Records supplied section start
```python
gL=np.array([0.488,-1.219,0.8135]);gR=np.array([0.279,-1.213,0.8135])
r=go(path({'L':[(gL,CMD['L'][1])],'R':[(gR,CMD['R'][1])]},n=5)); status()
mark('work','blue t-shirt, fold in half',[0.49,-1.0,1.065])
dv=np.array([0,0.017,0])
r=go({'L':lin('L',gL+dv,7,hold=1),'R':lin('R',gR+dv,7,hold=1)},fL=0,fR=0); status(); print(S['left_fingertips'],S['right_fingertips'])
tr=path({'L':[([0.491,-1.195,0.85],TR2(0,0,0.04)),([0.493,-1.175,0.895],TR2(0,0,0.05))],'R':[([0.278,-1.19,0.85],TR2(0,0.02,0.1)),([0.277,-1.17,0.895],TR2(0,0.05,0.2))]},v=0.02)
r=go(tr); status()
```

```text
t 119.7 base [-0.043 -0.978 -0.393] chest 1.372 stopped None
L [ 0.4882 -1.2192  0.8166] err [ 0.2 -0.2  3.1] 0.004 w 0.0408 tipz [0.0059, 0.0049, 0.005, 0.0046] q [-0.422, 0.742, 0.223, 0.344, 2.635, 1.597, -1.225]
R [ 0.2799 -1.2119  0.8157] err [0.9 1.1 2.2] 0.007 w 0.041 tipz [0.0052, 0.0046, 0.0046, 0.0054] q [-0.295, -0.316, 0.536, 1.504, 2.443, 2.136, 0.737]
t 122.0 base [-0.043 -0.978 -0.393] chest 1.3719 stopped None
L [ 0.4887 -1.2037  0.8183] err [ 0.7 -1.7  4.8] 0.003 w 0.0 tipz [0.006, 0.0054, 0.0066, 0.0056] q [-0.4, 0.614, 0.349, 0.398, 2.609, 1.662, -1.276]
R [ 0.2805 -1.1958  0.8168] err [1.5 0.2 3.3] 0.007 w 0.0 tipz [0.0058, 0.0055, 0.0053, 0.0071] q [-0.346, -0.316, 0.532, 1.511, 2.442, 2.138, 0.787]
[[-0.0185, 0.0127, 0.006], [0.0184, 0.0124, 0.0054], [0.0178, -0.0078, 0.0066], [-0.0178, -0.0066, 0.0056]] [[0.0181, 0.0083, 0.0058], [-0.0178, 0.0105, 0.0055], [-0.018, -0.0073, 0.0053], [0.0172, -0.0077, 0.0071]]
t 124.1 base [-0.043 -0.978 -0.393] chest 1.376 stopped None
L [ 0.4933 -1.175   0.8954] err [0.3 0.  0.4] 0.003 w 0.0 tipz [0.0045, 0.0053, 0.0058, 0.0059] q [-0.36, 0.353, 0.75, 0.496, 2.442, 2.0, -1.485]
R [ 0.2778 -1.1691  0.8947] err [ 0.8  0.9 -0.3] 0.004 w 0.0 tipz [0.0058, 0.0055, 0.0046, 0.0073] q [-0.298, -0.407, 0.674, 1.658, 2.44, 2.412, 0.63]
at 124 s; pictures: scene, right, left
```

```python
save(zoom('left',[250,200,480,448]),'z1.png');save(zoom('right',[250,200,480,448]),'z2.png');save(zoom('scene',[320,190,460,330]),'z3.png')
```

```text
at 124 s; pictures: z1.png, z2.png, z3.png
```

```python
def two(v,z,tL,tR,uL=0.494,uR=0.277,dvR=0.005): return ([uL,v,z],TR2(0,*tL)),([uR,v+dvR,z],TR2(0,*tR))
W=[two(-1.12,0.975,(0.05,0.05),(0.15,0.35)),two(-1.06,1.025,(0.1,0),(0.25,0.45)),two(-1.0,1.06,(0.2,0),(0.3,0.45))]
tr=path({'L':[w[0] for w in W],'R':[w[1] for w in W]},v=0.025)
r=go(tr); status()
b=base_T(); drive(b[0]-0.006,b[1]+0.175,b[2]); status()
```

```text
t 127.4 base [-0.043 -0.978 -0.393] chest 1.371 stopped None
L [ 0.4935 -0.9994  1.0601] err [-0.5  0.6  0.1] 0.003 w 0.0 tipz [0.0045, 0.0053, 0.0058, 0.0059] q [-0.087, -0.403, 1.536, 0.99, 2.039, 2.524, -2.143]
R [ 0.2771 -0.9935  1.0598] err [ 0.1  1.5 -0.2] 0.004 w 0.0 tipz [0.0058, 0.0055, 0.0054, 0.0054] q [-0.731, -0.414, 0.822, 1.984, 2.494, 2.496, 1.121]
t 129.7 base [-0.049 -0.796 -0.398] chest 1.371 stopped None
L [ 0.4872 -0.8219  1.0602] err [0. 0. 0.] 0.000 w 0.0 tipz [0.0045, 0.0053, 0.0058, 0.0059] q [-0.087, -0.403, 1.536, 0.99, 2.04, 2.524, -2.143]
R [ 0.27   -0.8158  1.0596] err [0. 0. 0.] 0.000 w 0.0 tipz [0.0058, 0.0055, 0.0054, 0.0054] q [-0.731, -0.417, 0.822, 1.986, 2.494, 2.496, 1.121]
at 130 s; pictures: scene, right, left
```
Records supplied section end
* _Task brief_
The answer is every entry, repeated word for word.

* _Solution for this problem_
```python
gL=np.array([0.488,-1.219,0.8135]);gR=np.array([0.279,-1.213,0.8135])
r=go(path({'L':[(gL,CMD['L'][1])],'R':[(gR,CMD['R'][1])]},n=5)); status()
mark('work','blue t-shirt, fold in half',[0.49,-1.0,1.065])
dv=np.array([0,0.017,0])
r=go({'L':lin('L',gL+dv,7,hold=1),'R':lin('R',gR+dv,7,hold=1)},fL=0,fR=0); status(); print(S['left_fingertips'],S['right_fingertips'])
tr=path({'L':[([0.491,-1.195,0.85],TR2(0,0,0.04)),([0.493,-1.175,0.895],TR2(0,0,0.05))],'R':[([0.278,-1.19,0.85],TR2(0,0.02,0.1)),([0.277,-1.17,0.895],TR2(0,0.05,0.2))]},v=0.02)
r=go(tr); status()
```

```text
t 119.7 base [-0.043 -0.978 -0.393] chest 1.372 stopped None
L [ 0.4882 -1.2192  0.8166] err [ 0.2 -0.2  3.1] 0.004 w 0.0408 tipz [0.0059, 0.0049, 0.005, 0.0046] q [-0.422, 0.742, 0.223, 0.344, 2.635, 1.597, -1.225]
R [ 0.2799 -1.2119  0.8157] err [0.9 1.1 2.2] 0.007 w 0.041 tipz [0.0052, 0.0046, 0.0046, 0.0054] q [-0.295, -0.316, 0.536, 1.504, 2.443, 2.136, 0.737]
t 122.0 base [-0.043 -0.978 -0.393] chest 1.3719 stopped None
L [ 0.4887 -1.2037  0.8183] err [ 0.7 -1.7  4.8] 0.003 w 0.0 tipz [0.006, 0.0054, 0.0066, 0.0056] q [-0.4, 0.614, 0.349, 0.398, 2.609, 1.662, -1.276]
R [ 0.2805 -1.1958  0.8168] err [1.5 0.2 3.3] 0.007 w 0.0 tipz [0.0058, 0.0055, 0.0053, 0.0071] q [-0.346, -0.316, 0.532, 1.511, 2.442, 2.138, 0.787]
[[-0.0185, 0.0127, 0.006], [0.0184, 0.0124, 0.0054], [0.0178, -0.0078, 0.0066], [-0.0178, -0.0066, 0.0056]] [[0.0181, 0.0083, 0.0058], [-0.0178, 0.0105, 0.0055], [-0.018, -0.0073, 0.0053], [0.0172, -0.0077, 0.0071]]
t 124.1 base [-0.043 -0.978 -0.393] chest 1.376 stopped None
L [ 0.4933 -1.175   0.8954] err [0.3 0.  0.4] 0.003 w 0.0 tipz [0.0045, 0.0053, 0.0058, 0.0059] q [-0.36, 0.353, 0.75, 0.496, 2.442, 2.0, -1.485]
R [ 0.2778 -1.1691  0.8947] err [ 0.8  0.9 -0.3] 0.004 w 0.0 tipz [0.0058, 0.0055, 0.0046, 0.0073] q [-0.298, -0.407, 0.674, 1.658, 2.44, 2.412, 0.63]
at 124 s; pictures: scene, right, left
```

```python
save(zoom('left',[250,200,480,448]),'z1.png');save(zoom('right',[250,200,480,448]),'z2.png');save(zoom('scene',[320,190,460,330]),'z3.png')
```

```text
at 124 s; pictures: z1.png, z2.png, z3.png
```

```python
def two(v,z,tL,tR,uL=0.494,uR=0.277,dvR=0.005): return ([uL,v,z],TR2(0,*tL)),([uR,v+dvR,z],TR2(0,*tR))
W=[two(-1.12,0.975,(0.05,0.05),(0.15,0.35)),two(-1.06,1.025,(0.1,0),(0.25,0.45)),two(-1.0,1.06,(0.2,0),(0.3,0.45))]
tr=path({'L':[w[0] for w in W],'R':[w[1] for w in W]},v=0.025)
r=go(tr); status()
b=base_T(); drive(b[0]-0.006,b[1]+0.175,b[2]); status()
```

```text
t 127.4 base [-0.043 -0.978 -0.393] chest 1.371 stopped None
L [ 0.4935 -0.9994  1.0601] err [-0.5  0.6  0.1] 0.003 w 0.0 tipz [0.0045, 0.0053, 0.0058, 0.0059] q [-0.087, -0.403, 1.536, 0.99, 2.039, 2.524, -2.143]
R [ 0.2771 -0.9935  1.0598] err [ 0.1  1.5 -0.2] 0.004 w 0.0 tipz [0.0058, 0.0055, 0.0054, 0.0054] q [-0.731, -0.414, 0.822, 1.984, 2.494, 2.496, 1.121]
t 129.7 base [-0.049 -0.796 -0.398] chest 1.371 stopped None
L [ 0.4872 -0.8219  1.0602] err [0. 0. 0.] 0.000 w 0.0 tipz [0.0045, 0.0053, 0.0058, 0.0059] q [-0.087, -0.403, 1.536, 0.99, 2.04, 2.524, -2.143]
R [ 0.27   -0.8158  1.0596] err [0. 0. 0.] 0.000 w 0.0 tipz [0.0058, 0.0055, 0.0054, 0.0054] q [-0.731, -0.417, 0.822, 1.986, 2.494, 2.496, 1.121]
at 130 s; pictures: scene, right, left
```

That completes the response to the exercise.